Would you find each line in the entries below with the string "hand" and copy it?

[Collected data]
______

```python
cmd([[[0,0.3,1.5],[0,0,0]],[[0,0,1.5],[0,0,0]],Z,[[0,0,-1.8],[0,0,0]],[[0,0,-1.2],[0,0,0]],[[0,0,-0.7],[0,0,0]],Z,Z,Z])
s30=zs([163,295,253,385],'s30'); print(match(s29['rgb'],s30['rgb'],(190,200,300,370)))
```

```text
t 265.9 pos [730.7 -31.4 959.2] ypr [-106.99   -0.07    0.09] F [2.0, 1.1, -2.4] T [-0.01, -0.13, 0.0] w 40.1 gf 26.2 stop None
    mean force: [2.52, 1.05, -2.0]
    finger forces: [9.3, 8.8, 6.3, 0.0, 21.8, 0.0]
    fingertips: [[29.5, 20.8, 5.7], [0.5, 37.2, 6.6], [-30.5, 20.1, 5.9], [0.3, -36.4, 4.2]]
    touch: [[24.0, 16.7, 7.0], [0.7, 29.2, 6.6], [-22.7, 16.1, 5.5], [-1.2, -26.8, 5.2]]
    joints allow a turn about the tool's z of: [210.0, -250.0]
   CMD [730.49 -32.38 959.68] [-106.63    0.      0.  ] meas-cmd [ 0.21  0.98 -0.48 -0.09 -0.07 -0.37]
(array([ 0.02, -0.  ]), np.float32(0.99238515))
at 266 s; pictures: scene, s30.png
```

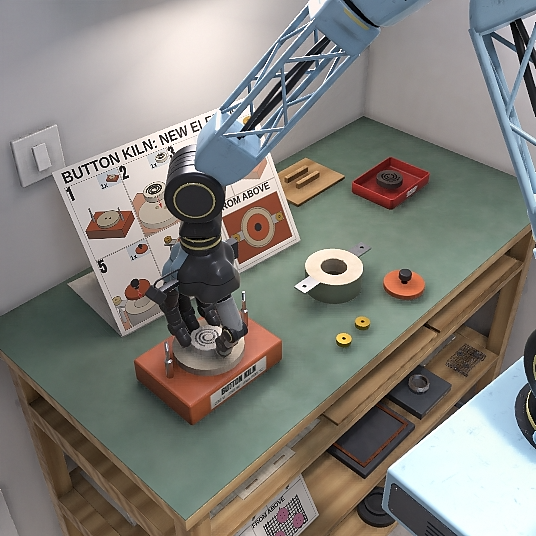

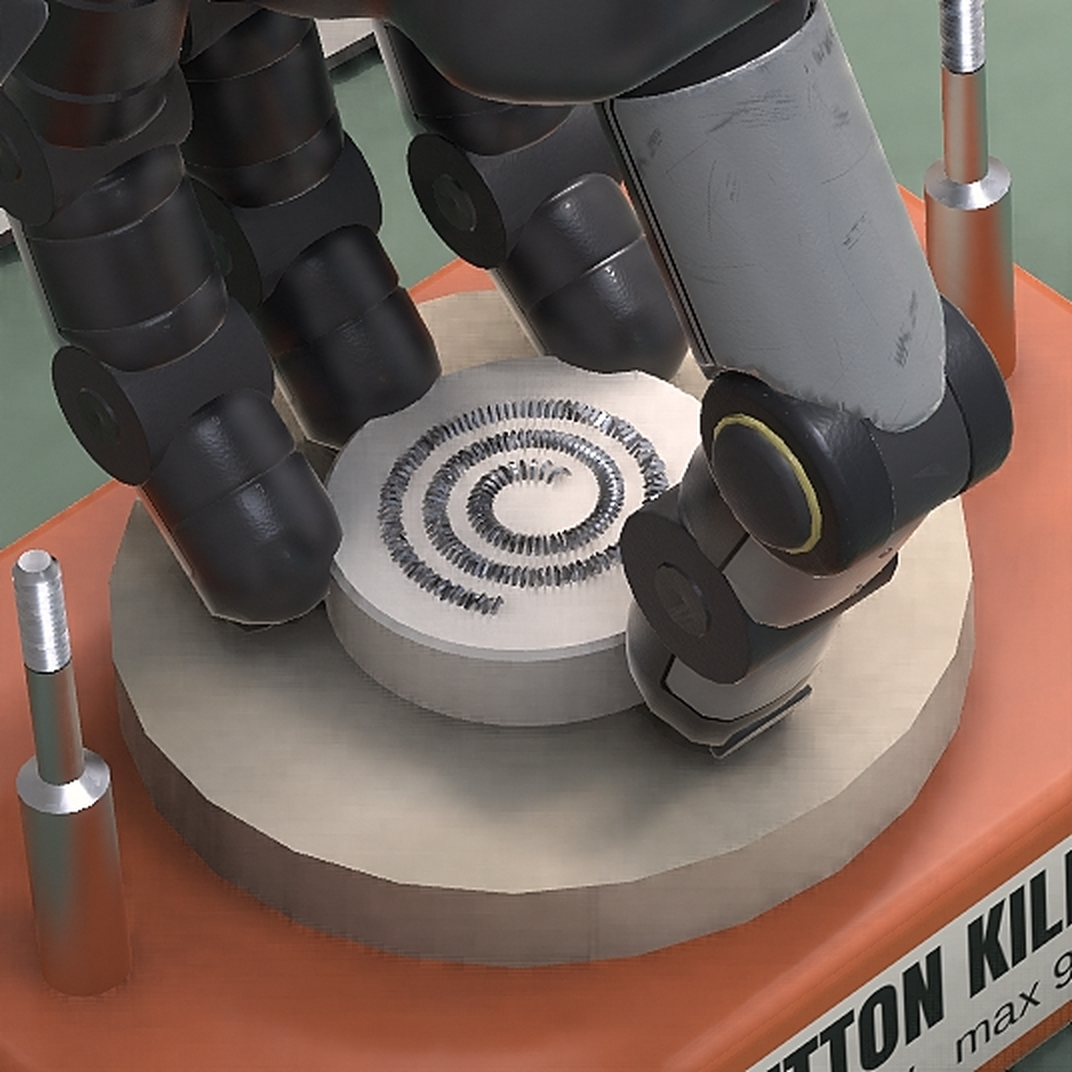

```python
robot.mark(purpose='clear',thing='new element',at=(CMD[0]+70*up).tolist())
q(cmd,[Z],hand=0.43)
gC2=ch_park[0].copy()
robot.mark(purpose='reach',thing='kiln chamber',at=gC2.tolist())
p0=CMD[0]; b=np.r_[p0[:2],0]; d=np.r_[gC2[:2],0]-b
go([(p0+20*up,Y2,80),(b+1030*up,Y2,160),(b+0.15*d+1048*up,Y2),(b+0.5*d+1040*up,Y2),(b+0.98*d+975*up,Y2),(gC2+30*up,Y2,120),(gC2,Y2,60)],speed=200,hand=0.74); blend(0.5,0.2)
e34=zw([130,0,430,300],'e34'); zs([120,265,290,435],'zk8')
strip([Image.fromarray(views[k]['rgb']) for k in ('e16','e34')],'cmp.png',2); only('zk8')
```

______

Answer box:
q(cmd,[Z],hand=0.43)
go([(p0+20*up,Y2,80),(b+1030*up,Y2,160),(b+0.15*d+1048*up,Y2),(b+0.5*d+1040*up,Y2),(b+0.98*d+975*up,Y2),(gC2+30*up,Y2,120),(gC2,Y2,60)],speed=200,hand=0.74); blend(0.5,0.2)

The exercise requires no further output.